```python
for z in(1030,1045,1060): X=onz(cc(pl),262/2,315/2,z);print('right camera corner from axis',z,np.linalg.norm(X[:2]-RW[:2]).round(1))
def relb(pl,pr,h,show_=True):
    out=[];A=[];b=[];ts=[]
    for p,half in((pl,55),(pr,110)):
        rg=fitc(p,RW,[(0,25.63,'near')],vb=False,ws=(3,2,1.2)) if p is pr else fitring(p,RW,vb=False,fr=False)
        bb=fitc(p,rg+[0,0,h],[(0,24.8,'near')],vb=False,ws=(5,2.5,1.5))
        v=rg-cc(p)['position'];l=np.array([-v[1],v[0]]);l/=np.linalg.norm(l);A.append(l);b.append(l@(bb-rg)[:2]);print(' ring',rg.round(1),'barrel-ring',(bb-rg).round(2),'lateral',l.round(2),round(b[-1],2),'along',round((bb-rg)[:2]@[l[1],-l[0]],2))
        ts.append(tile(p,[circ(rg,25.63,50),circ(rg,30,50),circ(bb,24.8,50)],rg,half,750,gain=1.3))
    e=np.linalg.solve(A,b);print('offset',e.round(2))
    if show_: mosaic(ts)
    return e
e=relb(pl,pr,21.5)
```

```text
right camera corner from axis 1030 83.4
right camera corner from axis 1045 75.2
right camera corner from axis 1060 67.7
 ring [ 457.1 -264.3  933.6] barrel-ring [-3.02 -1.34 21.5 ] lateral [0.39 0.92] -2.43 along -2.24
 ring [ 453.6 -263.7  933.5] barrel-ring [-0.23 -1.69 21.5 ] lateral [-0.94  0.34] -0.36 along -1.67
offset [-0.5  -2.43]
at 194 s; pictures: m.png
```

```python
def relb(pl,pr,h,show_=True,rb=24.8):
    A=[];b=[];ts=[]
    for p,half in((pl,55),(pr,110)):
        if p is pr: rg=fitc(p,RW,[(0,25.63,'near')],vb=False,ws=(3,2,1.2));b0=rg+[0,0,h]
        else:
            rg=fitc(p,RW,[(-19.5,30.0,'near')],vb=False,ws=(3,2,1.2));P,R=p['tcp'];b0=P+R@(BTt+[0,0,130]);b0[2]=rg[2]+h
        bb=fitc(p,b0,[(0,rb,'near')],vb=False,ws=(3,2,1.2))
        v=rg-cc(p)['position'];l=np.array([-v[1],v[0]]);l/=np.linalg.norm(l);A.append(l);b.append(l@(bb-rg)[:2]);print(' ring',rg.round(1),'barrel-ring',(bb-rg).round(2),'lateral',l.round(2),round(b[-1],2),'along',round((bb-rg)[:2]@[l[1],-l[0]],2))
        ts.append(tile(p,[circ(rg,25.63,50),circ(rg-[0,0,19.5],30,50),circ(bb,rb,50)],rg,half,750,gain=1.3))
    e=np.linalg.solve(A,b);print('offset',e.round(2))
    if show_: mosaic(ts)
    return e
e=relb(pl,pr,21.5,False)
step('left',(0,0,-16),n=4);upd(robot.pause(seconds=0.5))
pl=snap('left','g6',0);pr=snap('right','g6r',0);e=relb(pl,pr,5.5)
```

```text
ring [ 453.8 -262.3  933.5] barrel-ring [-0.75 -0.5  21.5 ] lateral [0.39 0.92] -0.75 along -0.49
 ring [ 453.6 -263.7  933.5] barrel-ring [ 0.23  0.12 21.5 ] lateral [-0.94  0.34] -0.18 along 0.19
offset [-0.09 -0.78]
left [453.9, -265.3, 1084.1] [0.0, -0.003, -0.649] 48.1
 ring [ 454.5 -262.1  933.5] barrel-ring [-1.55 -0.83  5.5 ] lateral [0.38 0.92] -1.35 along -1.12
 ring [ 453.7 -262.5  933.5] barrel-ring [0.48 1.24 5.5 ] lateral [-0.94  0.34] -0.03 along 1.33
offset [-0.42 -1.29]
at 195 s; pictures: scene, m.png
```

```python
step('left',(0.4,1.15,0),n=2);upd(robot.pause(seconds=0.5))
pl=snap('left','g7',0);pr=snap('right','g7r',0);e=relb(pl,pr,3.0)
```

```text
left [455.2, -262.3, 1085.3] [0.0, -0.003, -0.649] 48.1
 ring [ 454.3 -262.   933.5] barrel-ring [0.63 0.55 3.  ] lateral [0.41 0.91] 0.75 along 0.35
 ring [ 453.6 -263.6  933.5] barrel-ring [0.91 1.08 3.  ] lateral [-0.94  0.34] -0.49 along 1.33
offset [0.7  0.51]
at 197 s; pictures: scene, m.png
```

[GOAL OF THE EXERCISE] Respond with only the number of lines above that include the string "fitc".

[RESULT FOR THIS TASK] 5